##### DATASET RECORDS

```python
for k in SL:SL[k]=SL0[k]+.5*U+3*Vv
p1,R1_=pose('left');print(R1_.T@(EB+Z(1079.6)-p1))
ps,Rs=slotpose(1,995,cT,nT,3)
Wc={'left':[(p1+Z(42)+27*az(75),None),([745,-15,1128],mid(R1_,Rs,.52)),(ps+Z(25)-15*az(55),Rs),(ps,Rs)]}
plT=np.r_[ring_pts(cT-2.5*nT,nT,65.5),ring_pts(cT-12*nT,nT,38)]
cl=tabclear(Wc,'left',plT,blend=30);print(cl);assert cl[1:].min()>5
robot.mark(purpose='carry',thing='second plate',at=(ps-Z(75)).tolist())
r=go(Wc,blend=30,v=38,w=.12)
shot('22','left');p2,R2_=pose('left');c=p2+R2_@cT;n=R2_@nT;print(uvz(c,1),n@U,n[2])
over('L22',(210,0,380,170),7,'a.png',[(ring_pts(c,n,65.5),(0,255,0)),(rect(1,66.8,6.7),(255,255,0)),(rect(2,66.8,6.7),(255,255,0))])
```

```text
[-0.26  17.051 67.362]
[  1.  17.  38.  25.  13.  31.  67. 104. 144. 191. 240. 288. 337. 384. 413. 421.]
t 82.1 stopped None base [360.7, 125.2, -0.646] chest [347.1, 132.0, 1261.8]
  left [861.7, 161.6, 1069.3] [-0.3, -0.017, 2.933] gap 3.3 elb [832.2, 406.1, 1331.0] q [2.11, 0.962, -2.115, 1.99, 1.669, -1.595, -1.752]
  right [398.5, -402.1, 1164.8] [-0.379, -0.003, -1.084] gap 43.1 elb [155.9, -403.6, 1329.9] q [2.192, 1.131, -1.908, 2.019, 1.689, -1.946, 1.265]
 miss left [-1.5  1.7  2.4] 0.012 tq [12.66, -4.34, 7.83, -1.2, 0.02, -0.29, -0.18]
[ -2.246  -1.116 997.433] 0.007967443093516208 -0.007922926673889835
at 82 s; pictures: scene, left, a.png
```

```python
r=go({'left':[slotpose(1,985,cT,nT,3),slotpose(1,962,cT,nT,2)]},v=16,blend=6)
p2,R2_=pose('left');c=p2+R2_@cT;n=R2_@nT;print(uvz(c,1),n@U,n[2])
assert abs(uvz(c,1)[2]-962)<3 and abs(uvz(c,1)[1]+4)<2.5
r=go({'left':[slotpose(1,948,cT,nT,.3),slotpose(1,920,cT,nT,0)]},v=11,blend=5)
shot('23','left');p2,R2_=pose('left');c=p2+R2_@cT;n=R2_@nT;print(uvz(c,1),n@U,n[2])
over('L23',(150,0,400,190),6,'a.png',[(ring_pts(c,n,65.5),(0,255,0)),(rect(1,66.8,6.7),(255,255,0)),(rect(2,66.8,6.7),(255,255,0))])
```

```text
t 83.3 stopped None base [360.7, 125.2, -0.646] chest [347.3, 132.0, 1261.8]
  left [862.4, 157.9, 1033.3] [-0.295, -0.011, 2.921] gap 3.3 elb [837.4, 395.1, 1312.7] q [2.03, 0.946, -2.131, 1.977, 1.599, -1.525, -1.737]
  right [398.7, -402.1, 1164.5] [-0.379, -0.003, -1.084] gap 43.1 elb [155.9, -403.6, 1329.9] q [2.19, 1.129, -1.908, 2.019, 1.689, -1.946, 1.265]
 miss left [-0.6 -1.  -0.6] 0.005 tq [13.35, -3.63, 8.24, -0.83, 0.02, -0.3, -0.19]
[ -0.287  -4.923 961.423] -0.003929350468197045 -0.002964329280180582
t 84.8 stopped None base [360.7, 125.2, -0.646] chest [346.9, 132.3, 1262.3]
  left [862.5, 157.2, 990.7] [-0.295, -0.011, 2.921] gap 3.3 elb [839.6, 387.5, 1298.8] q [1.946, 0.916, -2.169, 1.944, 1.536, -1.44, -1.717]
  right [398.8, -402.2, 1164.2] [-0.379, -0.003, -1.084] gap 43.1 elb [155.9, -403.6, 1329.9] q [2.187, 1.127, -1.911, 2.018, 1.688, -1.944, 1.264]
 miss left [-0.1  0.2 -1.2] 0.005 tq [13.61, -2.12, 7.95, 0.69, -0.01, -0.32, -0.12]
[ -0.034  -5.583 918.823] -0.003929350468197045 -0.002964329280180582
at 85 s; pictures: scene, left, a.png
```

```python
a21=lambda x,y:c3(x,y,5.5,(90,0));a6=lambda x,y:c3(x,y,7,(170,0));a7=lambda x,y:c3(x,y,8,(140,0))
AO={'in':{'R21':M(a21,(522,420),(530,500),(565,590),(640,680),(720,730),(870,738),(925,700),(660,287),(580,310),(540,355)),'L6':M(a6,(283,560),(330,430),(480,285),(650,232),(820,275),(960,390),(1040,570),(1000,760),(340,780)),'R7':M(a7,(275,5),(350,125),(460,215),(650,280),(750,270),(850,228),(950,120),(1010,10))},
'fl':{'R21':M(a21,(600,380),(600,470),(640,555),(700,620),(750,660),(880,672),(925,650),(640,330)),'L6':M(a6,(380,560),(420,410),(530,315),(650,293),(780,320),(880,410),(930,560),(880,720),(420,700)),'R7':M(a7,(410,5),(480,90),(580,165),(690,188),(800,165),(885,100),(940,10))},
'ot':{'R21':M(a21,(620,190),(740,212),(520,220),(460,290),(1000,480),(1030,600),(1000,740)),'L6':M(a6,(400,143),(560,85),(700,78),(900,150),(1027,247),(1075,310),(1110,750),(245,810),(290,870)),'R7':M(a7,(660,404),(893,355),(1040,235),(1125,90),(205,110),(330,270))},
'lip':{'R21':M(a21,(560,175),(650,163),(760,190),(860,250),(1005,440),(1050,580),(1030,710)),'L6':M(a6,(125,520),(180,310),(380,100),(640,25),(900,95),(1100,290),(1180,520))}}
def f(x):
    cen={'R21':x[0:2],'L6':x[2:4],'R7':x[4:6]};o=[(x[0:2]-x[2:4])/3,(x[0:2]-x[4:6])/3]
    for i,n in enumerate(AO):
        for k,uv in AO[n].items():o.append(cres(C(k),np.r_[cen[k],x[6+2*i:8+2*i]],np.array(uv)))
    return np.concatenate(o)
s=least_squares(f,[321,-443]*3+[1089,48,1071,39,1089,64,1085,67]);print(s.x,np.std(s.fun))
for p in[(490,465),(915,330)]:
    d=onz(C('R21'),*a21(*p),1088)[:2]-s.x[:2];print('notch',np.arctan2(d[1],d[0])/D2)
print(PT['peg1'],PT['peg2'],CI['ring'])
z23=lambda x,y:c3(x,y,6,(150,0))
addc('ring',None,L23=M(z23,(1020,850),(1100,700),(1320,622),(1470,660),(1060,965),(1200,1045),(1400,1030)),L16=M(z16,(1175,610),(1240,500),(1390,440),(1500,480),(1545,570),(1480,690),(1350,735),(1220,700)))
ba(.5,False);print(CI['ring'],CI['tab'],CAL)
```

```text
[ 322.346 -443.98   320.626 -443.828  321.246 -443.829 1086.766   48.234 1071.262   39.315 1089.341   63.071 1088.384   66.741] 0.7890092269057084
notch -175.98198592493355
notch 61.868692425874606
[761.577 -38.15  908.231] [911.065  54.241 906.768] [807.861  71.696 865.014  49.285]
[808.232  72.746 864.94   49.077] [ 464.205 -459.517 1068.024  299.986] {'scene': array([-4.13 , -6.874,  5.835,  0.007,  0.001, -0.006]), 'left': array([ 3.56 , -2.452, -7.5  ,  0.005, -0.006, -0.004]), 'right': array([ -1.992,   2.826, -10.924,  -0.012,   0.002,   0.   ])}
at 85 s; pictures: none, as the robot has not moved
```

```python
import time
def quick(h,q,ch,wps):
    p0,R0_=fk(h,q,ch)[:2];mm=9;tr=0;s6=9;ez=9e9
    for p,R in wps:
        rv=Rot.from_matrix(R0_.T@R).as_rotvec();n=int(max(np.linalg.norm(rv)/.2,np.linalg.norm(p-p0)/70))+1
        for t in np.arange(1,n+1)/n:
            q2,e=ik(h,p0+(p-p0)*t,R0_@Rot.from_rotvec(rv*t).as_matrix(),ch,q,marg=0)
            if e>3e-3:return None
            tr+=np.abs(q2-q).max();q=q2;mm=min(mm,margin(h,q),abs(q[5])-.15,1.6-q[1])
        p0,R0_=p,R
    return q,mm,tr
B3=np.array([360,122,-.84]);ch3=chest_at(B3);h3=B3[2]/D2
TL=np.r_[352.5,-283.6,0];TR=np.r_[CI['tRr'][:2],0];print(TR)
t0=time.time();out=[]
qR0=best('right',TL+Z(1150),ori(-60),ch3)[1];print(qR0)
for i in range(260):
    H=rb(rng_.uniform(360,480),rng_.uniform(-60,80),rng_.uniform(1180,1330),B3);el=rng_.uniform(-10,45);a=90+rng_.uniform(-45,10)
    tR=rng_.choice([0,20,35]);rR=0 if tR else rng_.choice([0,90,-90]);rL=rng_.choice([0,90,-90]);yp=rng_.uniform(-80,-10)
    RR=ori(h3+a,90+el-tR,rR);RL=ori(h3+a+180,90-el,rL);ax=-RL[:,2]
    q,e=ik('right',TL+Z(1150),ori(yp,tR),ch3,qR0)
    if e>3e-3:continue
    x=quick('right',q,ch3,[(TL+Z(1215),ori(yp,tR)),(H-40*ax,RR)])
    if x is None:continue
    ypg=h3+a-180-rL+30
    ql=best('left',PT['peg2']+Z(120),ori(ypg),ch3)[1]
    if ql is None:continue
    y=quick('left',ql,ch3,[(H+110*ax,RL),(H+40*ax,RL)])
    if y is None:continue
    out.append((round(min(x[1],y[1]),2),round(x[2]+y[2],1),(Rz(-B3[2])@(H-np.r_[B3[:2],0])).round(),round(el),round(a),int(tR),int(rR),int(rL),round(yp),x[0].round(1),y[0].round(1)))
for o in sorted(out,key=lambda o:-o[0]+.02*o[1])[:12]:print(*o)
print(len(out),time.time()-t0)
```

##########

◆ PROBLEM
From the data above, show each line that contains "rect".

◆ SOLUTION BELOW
over('L22',(210,0,380,170),7,'a.png',[(ring_pts(c,n,65.5),(0,255,0)),(rect(1,66.8,6.7),(255,255,0)),(rect(2,66.8,6.7),(255,255,0))])
over('L23',(150,0,400,190),6,'a.png',[(ring_pts(c,n,65.5),(0,255,0)),(rect(1,66.8,6.7),(255,255,0)),(rect(2,66.8,6.7),(255,255,0))])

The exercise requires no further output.